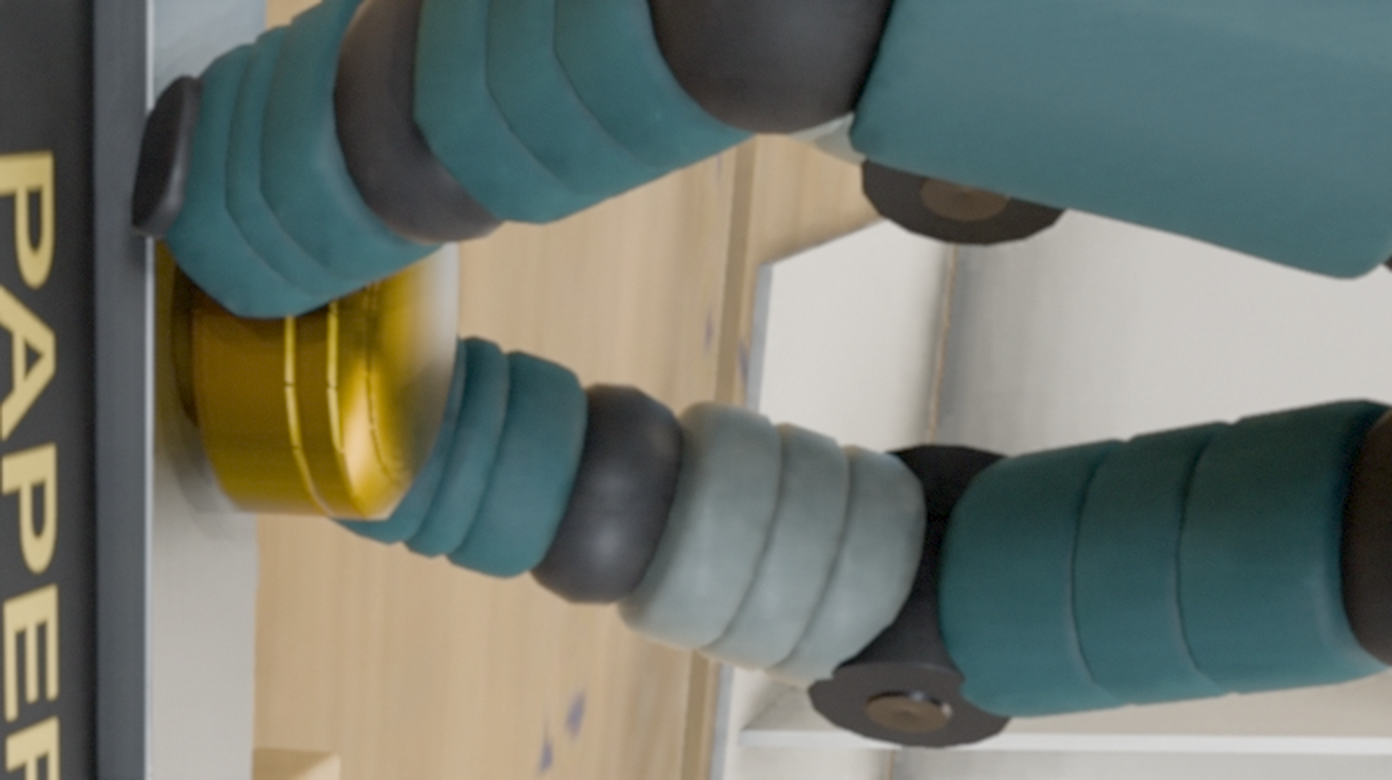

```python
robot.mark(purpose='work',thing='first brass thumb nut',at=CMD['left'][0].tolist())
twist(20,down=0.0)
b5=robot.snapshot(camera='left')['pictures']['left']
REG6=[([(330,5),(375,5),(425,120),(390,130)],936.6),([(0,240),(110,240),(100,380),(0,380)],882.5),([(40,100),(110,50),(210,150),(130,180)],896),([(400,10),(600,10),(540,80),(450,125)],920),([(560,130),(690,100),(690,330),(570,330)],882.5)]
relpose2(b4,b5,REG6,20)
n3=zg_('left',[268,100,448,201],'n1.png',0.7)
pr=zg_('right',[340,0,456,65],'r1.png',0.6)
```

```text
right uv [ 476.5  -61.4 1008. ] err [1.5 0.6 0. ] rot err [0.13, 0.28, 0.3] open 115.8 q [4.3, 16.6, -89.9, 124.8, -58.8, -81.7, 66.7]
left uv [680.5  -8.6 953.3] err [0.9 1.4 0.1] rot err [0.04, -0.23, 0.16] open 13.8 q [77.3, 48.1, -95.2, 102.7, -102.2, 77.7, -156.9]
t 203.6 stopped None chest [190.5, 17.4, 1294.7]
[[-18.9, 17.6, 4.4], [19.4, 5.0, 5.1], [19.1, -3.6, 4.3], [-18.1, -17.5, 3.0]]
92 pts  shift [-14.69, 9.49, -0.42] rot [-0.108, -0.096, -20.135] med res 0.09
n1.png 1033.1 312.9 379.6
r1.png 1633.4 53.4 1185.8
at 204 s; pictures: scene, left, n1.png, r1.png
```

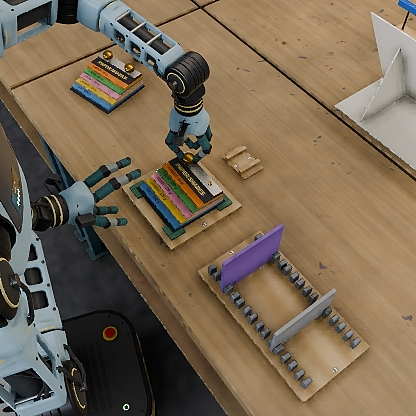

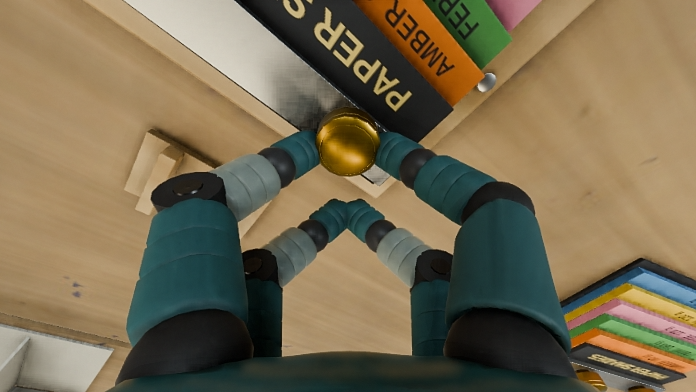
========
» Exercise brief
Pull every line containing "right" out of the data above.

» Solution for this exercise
pr=zg_('right',[340,0,456,65],'r1.png',0.6)
right uv [ 476.5  -61.4 1008. ] err [1.5 0.6 0. ] rot err [0.13, 0.28, 0.3] open 115.8 q [4.3, 16.6, -89.9, 124.8, -58.8, -81.7, 66.7]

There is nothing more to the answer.